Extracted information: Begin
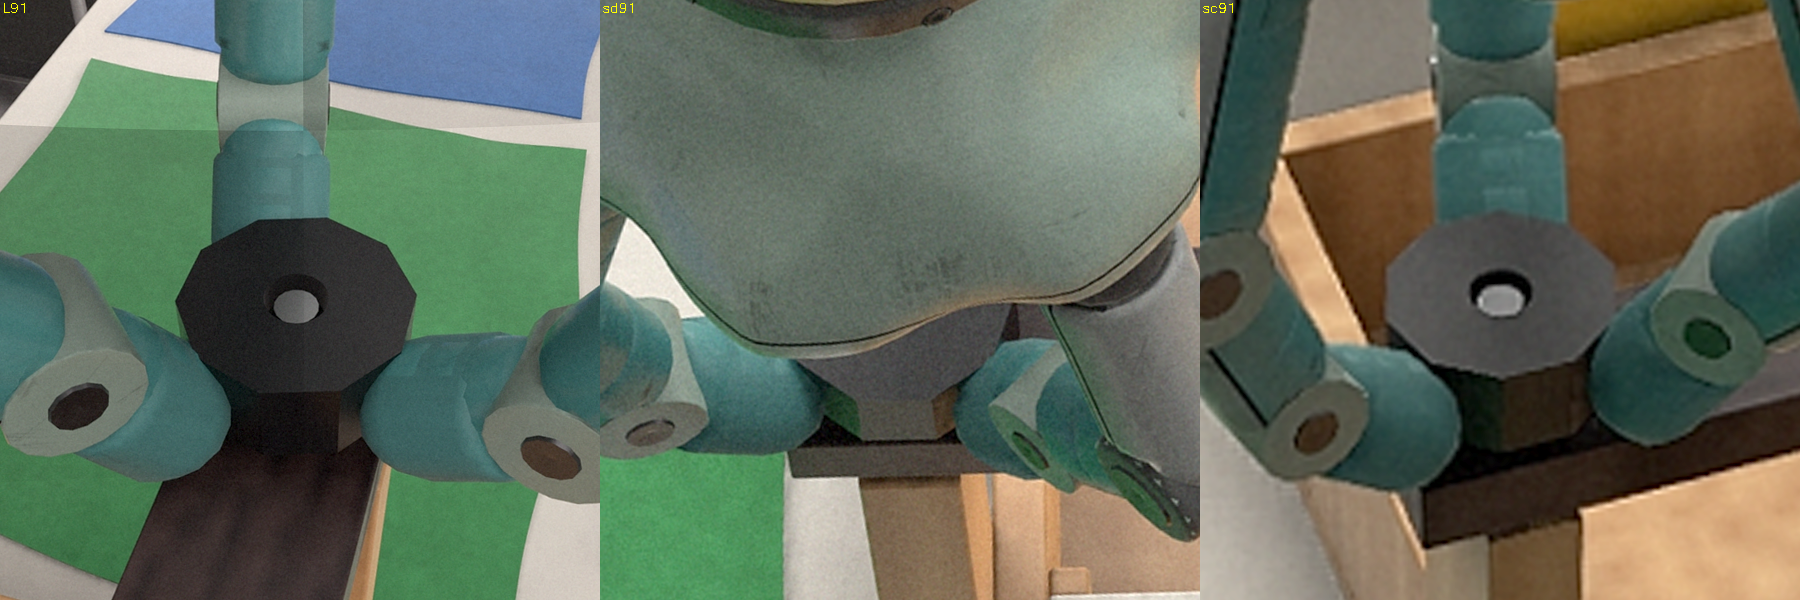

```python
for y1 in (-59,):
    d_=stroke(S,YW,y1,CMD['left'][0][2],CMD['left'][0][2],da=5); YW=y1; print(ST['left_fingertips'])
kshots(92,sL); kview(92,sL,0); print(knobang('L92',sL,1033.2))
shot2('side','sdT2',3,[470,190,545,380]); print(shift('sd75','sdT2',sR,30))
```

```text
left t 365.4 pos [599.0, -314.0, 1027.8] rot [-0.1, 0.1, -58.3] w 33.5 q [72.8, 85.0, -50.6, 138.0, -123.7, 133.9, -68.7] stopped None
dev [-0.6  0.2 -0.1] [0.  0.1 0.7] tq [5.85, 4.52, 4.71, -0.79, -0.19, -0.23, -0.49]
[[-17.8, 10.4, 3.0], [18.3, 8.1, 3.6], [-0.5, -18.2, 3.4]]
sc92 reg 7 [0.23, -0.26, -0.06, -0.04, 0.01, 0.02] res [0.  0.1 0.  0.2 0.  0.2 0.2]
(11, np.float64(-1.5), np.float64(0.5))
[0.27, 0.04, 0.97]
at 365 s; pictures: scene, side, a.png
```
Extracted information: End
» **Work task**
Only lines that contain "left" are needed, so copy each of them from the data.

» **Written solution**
    d_=stroke(S,YW,y1,CMD['left'][0][2],CMD['left'][0][2],da=5); YW=y1; print(ST['left_fingertips'])
left t 365.4 pos [599.0, -314.0, 1027.8] rot [-0.1, 0.1, -58.3] w 33.5 q [72.8, 85.0, -50.6, 138.0, -123.7, 133.9, -68.7] stopped None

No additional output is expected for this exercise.